Cosine-Similarity Methods for Efficient Training and Sampling in High-Dimensional Latent Spaces
Xu Duan, Dongmei Chen
TL;DR
This work tackles the inefficiencies of training and sampling in high-dimensional latent spaces by exploiting semantic geometry through a cosine-similarity framework. It introduces adaptive cosine-based sampling, cosine-guided fine-tuning, and a cosine-cost optimal-transport coupling to align training targets with sampling trajectories, all without changing model architectures. The proposed methods yield strong empirical gains, including substantial FID improvements with modest computation (e.g., 800-epoch RAE: 11.99 → 8.60; single-epoch fine-tuning at 20 epochs achieving 3.30, matching an 80-epoch baseline).

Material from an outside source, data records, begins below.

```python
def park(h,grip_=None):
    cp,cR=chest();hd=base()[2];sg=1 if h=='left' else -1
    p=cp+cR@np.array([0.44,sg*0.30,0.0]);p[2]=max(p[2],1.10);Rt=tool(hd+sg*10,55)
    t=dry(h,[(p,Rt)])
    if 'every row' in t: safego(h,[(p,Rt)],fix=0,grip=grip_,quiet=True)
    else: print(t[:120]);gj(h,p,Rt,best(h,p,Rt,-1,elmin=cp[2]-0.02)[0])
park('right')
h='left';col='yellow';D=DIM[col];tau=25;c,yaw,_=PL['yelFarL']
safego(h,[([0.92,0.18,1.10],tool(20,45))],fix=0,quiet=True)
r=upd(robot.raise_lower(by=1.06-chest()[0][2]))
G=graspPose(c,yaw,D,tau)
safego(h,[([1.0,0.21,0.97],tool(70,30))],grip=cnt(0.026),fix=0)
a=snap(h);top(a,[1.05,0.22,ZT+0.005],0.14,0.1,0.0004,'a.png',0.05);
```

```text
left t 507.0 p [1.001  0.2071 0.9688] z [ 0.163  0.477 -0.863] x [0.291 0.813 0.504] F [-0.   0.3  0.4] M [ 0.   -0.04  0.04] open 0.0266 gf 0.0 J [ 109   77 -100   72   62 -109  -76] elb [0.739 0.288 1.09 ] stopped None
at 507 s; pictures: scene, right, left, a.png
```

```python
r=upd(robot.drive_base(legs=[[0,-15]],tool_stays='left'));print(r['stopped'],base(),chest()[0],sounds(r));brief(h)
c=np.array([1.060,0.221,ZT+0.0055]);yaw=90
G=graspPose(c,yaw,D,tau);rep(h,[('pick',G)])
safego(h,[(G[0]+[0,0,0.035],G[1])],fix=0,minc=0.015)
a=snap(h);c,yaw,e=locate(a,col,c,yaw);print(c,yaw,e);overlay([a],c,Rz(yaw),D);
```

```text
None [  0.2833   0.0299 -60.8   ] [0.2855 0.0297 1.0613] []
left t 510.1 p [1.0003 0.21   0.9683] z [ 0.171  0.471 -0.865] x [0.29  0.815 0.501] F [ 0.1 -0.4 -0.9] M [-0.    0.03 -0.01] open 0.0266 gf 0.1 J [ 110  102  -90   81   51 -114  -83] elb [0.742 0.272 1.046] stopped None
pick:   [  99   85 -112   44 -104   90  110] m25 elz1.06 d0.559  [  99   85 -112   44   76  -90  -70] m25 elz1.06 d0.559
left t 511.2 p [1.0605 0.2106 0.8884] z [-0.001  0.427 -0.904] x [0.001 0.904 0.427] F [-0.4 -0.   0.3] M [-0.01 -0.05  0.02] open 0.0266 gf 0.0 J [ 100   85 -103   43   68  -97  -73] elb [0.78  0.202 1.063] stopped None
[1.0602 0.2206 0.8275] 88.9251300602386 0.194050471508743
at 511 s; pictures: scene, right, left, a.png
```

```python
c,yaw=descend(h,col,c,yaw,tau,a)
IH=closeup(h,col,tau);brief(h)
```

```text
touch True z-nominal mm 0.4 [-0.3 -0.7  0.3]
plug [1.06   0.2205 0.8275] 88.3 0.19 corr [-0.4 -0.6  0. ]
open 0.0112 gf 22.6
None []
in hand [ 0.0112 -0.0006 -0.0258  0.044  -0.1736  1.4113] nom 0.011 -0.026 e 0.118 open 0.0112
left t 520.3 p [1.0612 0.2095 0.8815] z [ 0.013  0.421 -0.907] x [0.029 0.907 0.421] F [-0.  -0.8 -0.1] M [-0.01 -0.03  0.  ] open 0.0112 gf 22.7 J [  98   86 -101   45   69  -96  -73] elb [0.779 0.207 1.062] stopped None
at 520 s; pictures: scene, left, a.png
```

Overall, the paper demonstrates that semantic directional alignment can significantly accelerate diffusion model training and improve sample fidelity in latent spaces.
Abstract
Latent generative models are increasingly shifting from traditional VAEs toward representation autoencoders and semantically aligned latent spaces, which lift images into higher-dimensional feature domains where semantic factors become more separable. Yet these spaces also contain geometric regularities that existing methods do not fully exploit--particularly in the directional relationships between features. We introduce a cosine-similarity-based mechanism that improves both training and sampling by selecting couplings that produce cleaner, less entangled velocity fields. This simple alignment reduces gradient noise, accelerates convergence, and improves sample fidelity. Building on this idea, we develop cosine-similarity-based fine-tuning and time-scheduling strategies that reduce the FID of an 800-epoch RAE from 11.99 to 8.60. Furthermore, by formulating an optimal-transport coupling using a cosine cost, a single-epoch fine-tuning step at the 20-epoch checkpoint reaches 3.30 FID-matching the performance of the 80-epoch baseline.